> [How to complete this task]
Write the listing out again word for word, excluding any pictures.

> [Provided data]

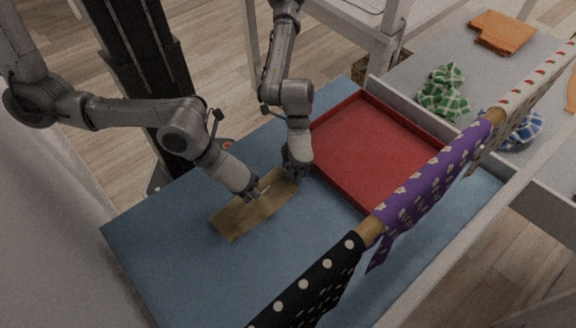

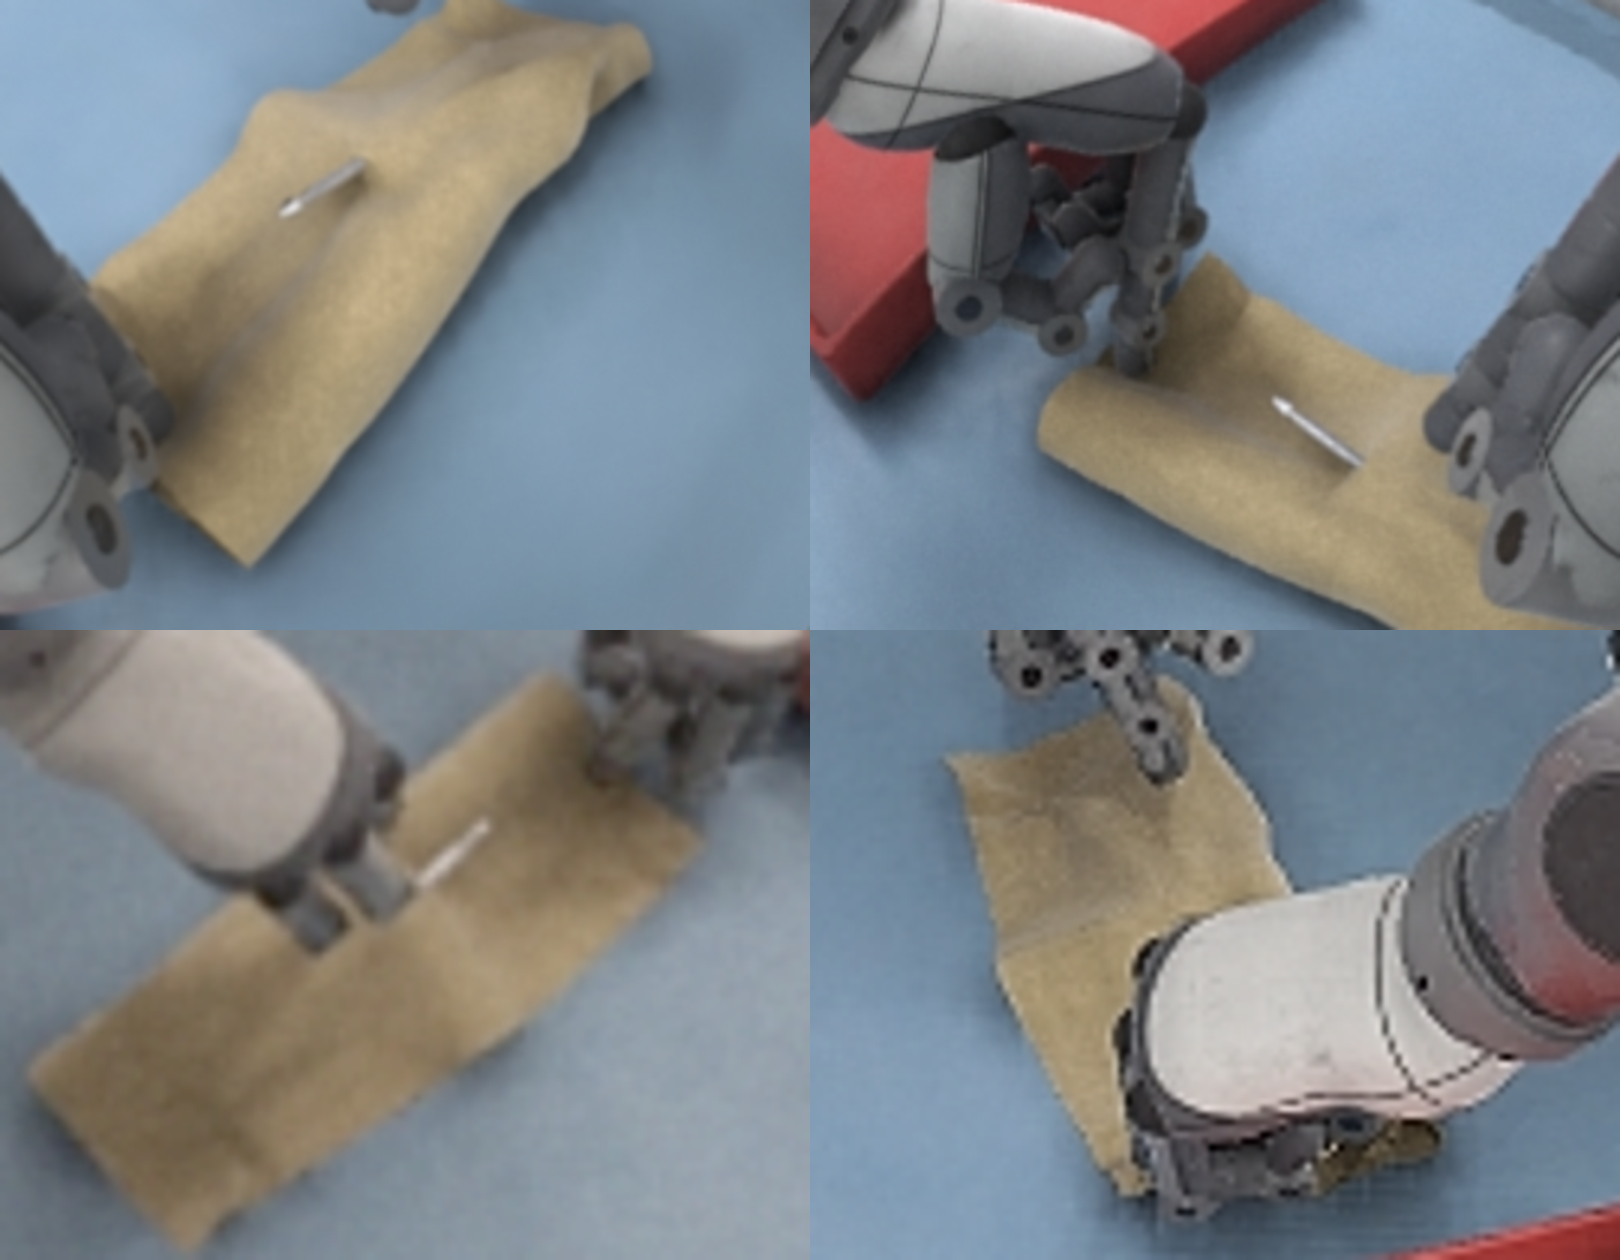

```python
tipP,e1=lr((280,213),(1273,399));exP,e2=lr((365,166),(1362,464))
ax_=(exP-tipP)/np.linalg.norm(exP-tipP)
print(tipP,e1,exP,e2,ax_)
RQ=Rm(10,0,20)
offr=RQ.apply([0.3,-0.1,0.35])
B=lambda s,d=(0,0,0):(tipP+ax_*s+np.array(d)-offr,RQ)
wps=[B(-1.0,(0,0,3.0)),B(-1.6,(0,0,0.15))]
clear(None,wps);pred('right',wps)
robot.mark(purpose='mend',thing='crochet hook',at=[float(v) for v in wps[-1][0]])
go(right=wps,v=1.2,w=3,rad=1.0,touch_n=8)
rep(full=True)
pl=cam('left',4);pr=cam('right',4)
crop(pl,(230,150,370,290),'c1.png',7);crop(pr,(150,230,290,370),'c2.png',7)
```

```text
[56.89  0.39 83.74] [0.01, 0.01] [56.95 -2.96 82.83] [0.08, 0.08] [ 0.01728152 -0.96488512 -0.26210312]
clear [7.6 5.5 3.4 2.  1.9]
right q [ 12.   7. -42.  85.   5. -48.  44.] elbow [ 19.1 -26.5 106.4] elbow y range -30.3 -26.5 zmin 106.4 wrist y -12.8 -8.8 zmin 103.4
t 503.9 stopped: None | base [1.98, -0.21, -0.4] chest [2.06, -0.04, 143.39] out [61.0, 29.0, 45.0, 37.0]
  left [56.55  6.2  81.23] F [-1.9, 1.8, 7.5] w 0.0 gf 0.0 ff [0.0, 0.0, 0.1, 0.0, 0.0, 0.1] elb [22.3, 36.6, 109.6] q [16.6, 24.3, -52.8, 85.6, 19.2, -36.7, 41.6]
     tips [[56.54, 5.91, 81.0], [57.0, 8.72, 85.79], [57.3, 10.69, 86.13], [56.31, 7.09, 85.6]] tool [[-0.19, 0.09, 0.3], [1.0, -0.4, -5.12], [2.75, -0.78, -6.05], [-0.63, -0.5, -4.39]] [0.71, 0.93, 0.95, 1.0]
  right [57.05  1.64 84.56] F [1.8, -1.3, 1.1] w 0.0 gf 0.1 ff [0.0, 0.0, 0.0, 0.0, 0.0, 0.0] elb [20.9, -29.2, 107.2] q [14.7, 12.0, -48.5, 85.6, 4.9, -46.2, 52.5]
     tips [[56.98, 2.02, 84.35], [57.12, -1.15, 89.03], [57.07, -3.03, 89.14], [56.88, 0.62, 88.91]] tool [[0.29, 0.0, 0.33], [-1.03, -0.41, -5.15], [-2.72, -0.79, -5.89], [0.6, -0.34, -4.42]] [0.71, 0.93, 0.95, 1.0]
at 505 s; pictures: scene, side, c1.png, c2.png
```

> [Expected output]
```python
tipP,e1=lr((280,213),(1273,399));exP,e2=lr((365,166),(1362,464))
ax_=(exP-tipP)/np.linalg.norm(exP-tipP)
print(tipP,e1,exP,e2,ax_)
RQ=Rm(10,0,20)
offr=RQ.apply([0.3,-0.1,0.35])
B=lambda s,d=(0,0,0):(tipP+ax_*s+np.array(d)-offr,RQ)
wps=[B(-1.0,(0,0,3.0)),B(-1.6,(0,0,0.15))]
clear(None,wps);pred('right',wps)
robot.mark(purpose='mend',thing='crochet hook',at=[float(v) for v in wps[-1][0]])
go(right=wps,v=1.2,w=3,rad=1.0,touch_n=8)
rep(full=True)
pl=cam('left',4);pr=cam('right',4)
crop(pl,(230,150,370,290),'c1.png',7);crop(pr,(150,230,290,370),'c2.png',7)
```

```text
[56.89  0.39 83.74] [0.01, 0.01] [56.95 -2.96 82.83] [0.08, 0.08] [ 0.01728152 -0.96488512 -0.26210312]
clear [7.6 5.5 3.4 2.  1.9]
right q [ 12.   7. -42.  85.   5. -48.  44.] elbow [ 19.1 -26.5 106.4] elbow y range -30.3 -26.5 zmin 106.4 wrist y -12.8 -8.8 zmin 103.4
t 503.9 stopped: None | base [1.98, -0.21, -0.4] chest [2.06, -0.04, 143.39] out [61.0, 29.0, 45.0, 37.0]
  left [56.55  6.2  81.23] F [-1.9, 1.8, 7.5] w 0.0 gf 0.0 ff [0.0, 0.0, 0.1, 0.0, 0.0, 0.1] elb [22.3, 36.6, 109.6] q [16.6, 24.3, -52.8, 85.6, 19.2, -36.7, 41.6]
     tips [[56.54, 5.91, 81.0], [57.0, 8.72, 85.79], [57.3, 10.69, 86.13], [56.31, 7.09, 85.6]] tool [[-0.19, 0.09, 0.3], [1.0, -0.4, -5.12], [2.75, -0.78, -6.05], [-0.63, -0.5, -4.39]] [0.71, 0.93, 0.95, 1.0]
  right [57.05  1.64 84.56] F [1.8, -1.3, 1.1] w 0.0 gf 0.1 ff [0.0, 0.0, 0.0, 0.0, 0.0, 0.0] elb [20.9, -29.2, 107.2] q [14.7, 12.0, -48.5, 85.6, 4.9, -46.2, 52.5]
     tips [[56.98, 2.02, 84.35], [57.12, -1.15, 89.03], [57.07, -3.03, 89.14], [56.88, 0.62, 88.91]] tool [[0.29, 0.0, 0.33], [-1.03, -0.41, -5.15], [-2.72, -0.79, -5.89], [0.6, -0.34, -4.42]] [0.71, 0.93, 0.95, 1.0]
at 505 s; pictures: scene, side, c1.png, c2.png
```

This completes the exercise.